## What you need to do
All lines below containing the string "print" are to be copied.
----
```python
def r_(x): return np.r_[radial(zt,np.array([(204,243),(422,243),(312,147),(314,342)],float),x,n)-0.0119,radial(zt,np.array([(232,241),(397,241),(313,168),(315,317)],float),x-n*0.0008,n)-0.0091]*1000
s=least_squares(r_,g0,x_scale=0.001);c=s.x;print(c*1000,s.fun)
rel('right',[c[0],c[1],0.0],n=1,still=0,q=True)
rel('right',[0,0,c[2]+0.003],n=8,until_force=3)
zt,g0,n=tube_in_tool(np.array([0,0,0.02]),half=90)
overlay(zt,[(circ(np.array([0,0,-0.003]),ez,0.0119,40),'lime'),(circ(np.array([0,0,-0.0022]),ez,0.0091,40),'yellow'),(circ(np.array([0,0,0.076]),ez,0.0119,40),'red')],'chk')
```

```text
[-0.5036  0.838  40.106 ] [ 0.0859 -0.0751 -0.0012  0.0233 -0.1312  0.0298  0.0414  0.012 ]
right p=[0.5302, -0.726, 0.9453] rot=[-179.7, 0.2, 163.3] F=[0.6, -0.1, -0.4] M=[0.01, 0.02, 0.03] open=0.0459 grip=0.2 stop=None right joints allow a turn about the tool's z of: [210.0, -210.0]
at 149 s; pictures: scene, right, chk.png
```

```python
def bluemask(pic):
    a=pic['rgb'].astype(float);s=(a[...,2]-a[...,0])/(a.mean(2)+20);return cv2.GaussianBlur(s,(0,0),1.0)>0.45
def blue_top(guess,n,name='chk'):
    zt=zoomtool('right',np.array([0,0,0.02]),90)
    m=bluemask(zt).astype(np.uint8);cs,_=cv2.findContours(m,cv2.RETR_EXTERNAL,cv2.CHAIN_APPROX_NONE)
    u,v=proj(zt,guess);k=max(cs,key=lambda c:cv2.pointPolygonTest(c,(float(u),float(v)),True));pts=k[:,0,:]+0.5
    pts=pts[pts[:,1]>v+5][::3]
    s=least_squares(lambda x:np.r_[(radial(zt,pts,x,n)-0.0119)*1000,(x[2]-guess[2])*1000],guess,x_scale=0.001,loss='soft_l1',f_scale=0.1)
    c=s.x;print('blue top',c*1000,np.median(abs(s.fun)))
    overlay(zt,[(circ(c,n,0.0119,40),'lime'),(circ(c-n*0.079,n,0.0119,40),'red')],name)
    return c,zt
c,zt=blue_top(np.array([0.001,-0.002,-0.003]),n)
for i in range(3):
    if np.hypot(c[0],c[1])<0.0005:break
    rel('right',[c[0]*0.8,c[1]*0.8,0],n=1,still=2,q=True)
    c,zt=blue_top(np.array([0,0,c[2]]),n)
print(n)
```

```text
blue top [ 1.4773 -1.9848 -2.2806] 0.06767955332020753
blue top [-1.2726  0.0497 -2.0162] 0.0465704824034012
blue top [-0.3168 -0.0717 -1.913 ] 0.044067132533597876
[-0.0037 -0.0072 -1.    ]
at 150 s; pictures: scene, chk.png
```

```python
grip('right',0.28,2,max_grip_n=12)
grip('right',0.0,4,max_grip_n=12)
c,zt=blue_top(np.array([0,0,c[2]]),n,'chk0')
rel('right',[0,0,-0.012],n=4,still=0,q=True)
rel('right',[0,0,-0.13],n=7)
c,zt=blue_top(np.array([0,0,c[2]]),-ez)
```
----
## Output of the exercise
s=least_squares(r_,g0,x_scale=0.001);c=s.x;print(c*1000,s.fun)
    c=s.x;print('blue top',c*1000,np.median(abs(s.fun)))
print(n)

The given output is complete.